Умных педагогов в институте было много, а вот ярких, харизматичных личностей, после общения с которыми хотелось бы подражать им, было очень мало. К этому меньшинству относился А. И. Те, кто встречались с ним, через некоторое время начинали копировать его. По возвращению домой, я тоже переболел этой болезнью. Мышечная память надолго сохранила яркий образ нашего учителя. Спустя много лет, рассказывая своим студентам о талантливом педагоге, я с легкостью пародировал Аркадия Иосифовича.

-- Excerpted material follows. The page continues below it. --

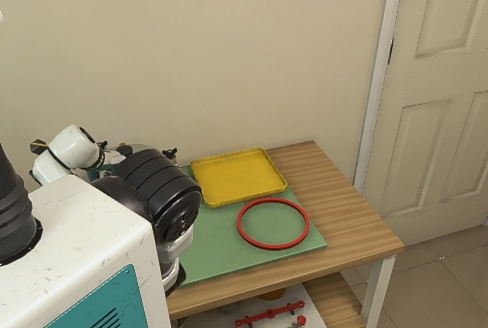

Кацман тщательно следил за своим внешним видом. Редкие волосы, окрашенные в каштановый цвет, художественно укладывались на голове. По тем временам он изысканно одевался, менял одежду каждый день. На него всегда было приятно смотреть. Аркадий Иосифович поддерживал имидж благополучного человека. Он выгодно отличался от остальных преподавателей института, с которыми нам приходилось встречаться в то время. А. И. был неординарной личностью. Все, чтобы он ни делал, превращалось в театральное шоу. Взять хотя бы для примера его «передвижение» с кафедры в аудиторию. Это был целый ритуал.

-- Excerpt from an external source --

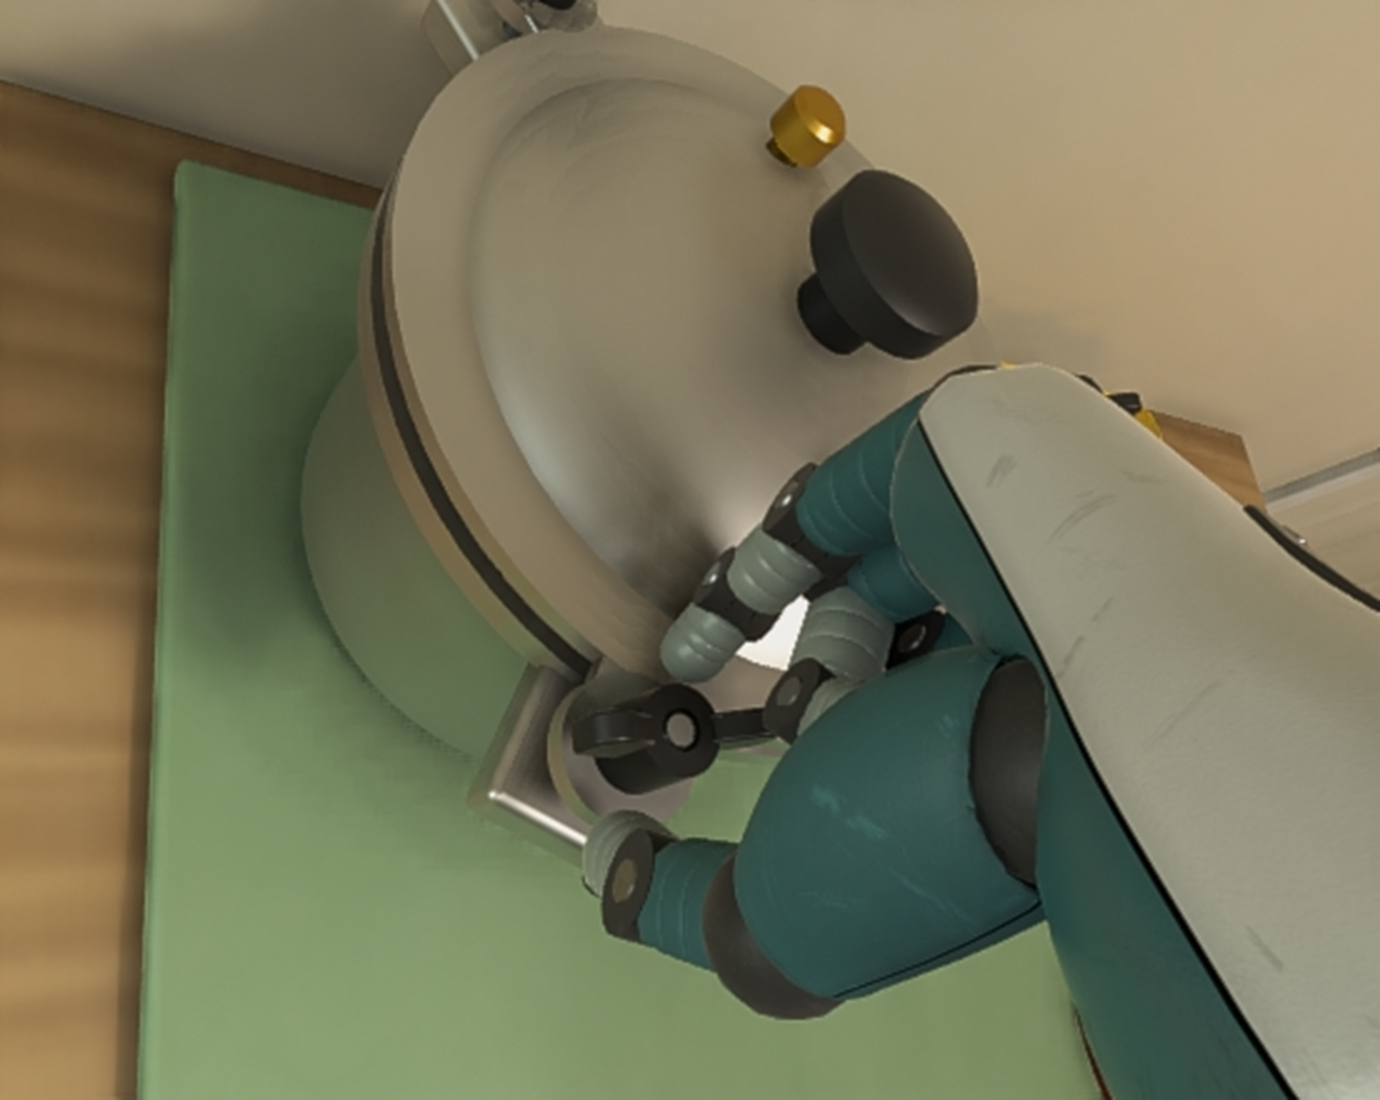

Перед началом занятия, два дежурных, отвечающих за чистоту и подготовку класса, спускались с верхнего этажа на кафедру, чтобы доложить о готовности и пригласить руководителя на урок. Надо сказать, что А. И. был страшным спорщиком, и где бы он не находился сразу же «подбрасывал» тему для дискуссий. Кацман любил вступать в пространственные разговоры и, как правило, дежурные заставали учителя за любимым делом. Выслушав их доклад, он извинялся перед коллегой за прерванный разговор, вальяжно вставал с кресла, поправлял редкие волосы, брал сумочку и шел вслед за дежурными. Обычно у дверей кафедры Кацмана поджидали его фанаты. Это были актеры, режиссеры, студенты. Одним хотелось попасть на его занятия, другим – получить консультацию от уважаемого педагога. Многих А. И. знал, приветливо здоровался, о чем-то расспрашивал. Потоптавшись у дверей, и отдав дань вежливости, он, окинув подслеповатыми глазками ожидавшую его свиту, маленькими шажками семенил к лестнице. Толпа на почтительном расстоянии следовала за ним. Как акулу сопровождают рыбы-прилипалы, так Кацмана сопровождали поклонники его таланта.

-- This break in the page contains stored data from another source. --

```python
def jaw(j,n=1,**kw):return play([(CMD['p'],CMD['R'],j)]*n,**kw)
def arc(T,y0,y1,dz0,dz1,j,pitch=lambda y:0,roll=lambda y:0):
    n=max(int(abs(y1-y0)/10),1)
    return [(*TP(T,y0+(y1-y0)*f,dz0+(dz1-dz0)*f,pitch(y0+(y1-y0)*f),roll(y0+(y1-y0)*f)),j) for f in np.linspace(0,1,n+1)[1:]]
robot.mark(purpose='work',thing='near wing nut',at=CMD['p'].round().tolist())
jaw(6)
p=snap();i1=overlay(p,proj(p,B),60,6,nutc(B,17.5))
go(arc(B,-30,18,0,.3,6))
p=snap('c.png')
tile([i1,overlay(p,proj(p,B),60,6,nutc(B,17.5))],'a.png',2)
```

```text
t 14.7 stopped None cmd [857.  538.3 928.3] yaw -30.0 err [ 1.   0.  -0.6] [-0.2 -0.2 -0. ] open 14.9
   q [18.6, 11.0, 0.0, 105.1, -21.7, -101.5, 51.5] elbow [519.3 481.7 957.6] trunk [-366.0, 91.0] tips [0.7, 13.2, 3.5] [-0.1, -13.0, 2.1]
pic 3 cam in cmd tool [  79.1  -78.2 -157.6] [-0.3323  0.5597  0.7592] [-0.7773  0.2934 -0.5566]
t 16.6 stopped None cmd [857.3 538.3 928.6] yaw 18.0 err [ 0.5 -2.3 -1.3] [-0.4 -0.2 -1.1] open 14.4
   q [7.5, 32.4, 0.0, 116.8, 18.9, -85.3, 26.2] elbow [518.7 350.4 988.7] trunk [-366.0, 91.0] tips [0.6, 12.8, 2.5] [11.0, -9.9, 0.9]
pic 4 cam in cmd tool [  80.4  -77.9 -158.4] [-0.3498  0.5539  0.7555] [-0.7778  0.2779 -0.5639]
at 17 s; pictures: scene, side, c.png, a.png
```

Аудитория номер 51 находилась на верхнем этаже. Не спеша до нее можно было дойти за несколько минут. Для А. И. путь от кафедры до его театрального храма растягивался на добрых десять минут. Восхождение сопровождалось короткими передышками на лестничной площадке. Во время первой остановки Кацман, театрально положив руку на перила и поправив на шеи шарфик, хлопая подслеповатыми глазками, озирался по сторонам и многозначительно молчал. Свита приостанавливалась тоже, не сводя влюбленных глаз с миниатюрного Аркаши. Через одну, две минуты процессия степенно следовала до следующего «перевала», где А. И. опять застывал в другой, не менее выразительной театральной позе. Наконец, дойдя до двери аудитории, он останавливался, пропускал в класс великовозрастных студентов и уж потом выслушивал «челобитчиков». Предпочтение отдавалась гостям: пропустив счастливчиков в аудиторию, Кацман вежливо извинялся перед остальными, дежурные закрывали дверь, и урок начался.